Au fil des chapitres, Ingold fait preuve d’une érudition remarquable par ses références à de nombreux auteurs de diverses disciplines : biologie, philosophie, psychologie, sociologie, linguistique, archéologie, anthropologie physique. Fait relativement rare pour un auteur anglo-saxon, il connaît bien et utilise abondamment la production d’auteurs français, anthropologues et autres, tels que Durkheim, Mauss, Lévi-Strauss, Sperber, Sigaut, Descola, Le Monnier, Merleau-Ponty, Saussure, Bourdieu. Mais ceux qui semblent l’avoir influencé, outre Darwin et Marx, sont James Gibson, en écologie psychologique, et Gregory Bateson, pour le systémisme. Le courant de la phénoménologie — en particulier l’oeuvre du philosophe Maurice Merleau-Ponty — constitue aussi une influence marquante, comme il le reconnaît ouvertement. La littérature ethnographique n’est pas non plus en reste et l’auteur fait régulièrement référence à de nombreuses études de cas, le plus souvent sur les sociétés de chasseurs-cueilleurs. Ses exemples favoris sont d’ailleurs canadiens (les Cris de la Baie James [Feit], les Ojibwa du Nord de l’Ontario [Hallowell]) et australien (les aborigènes). Par ailleurs, il s’inspire de nombreux gestes de la vie quotidienne, comme marcher, se localiser, aller à bicyclette, utiliser un outil, fabriquer un panier, c’est-à-dire de tout un ensemble de pratiques et de comportements humains liés intrinsèquement à l’environnement dans lequel ils sont élaborés.
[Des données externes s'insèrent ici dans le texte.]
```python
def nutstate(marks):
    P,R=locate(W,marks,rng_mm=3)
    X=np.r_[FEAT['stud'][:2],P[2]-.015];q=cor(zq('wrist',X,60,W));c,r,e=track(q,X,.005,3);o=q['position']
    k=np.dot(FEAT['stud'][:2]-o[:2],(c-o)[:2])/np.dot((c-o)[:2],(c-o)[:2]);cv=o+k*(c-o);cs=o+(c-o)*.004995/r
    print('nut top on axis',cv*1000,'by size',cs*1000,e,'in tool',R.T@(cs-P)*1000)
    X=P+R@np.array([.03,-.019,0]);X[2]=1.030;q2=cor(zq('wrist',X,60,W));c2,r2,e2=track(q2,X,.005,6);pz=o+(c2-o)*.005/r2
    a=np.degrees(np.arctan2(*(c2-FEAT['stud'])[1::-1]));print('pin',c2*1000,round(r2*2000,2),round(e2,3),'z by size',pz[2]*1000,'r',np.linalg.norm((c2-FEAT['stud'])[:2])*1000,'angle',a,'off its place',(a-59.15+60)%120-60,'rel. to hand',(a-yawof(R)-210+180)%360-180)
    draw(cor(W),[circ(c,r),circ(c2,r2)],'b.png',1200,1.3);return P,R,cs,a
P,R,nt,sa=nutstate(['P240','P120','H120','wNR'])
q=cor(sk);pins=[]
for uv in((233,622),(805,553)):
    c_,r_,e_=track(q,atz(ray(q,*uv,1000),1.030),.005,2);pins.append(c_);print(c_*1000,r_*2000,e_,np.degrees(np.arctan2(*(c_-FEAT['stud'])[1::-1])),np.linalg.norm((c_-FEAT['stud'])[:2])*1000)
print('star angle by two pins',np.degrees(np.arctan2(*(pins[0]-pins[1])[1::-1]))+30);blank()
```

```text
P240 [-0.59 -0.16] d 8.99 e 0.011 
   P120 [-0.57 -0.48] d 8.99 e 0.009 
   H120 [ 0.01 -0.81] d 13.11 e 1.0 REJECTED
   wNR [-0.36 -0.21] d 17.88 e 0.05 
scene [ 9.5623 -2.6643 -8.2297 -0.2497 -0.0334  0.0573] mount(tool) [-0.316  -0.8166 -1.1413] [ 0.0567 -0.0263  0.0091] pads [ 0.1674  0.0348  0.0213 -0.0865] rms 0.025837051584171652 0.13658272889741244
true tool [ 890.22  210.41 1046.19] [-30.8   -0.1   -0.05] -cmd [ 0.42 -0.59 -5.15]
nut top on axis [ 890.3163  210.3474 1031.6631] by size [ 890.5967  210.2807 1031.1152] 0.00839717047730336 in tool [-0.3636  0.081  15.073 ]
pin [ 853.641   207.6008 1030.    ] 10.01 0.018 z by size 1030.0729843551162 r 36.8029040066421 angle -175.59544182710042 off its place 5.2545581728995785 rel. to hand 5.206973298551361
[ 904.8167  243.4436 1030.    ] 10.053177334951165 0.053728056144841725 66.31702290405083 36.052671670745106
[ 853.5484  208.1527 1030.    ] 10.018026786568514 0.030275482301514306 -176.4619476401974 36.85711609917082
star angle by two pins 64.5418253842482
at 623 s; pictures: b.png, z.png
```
Dans plusieurs chapitres du livre, l’auteur fait aussi appel à de nombreux schémas, dessins et autres illustrations pour mieux expliquer certains développements théoriques ou certains exemples concrets. Il ne craint pas d’être polémique et remet souvent en cause des idées reçues ou certains courants théoriques en anthropologie écologique, tels que l’écologie évolutionnaire. Dans son ensemble, toutefois, l’ouvrage n’est pas de lecture facile et, bien que son approche générale soit relativement simple, la compréhension de ses implications dans de multiples champs de la connaissance et des sciences humaines et sociales exige beaucoup d’attention, voire de connaissances préalables de la part du lecteur. Par contre, comme il ne s’agit pas d’une démonstration linéaire fondée sur une succession logique de thèmes interdépendants, il n’est pas nécessaire de tout lire, ni de lire les chapitres dans leur ordre numérique, comme le conseille l’auteur d’ailleurs. Il ne s’agit pas moins d’une oeuvre importante, à mon avis, mettant en pratique ce que l’auteur propose comme nouvelle démarche anthropologique : l’intégration des connaissances disciplinaires étagées dans l’analyse unifiée — et non découpée en niveaux — de l’homme organique, social et culturel.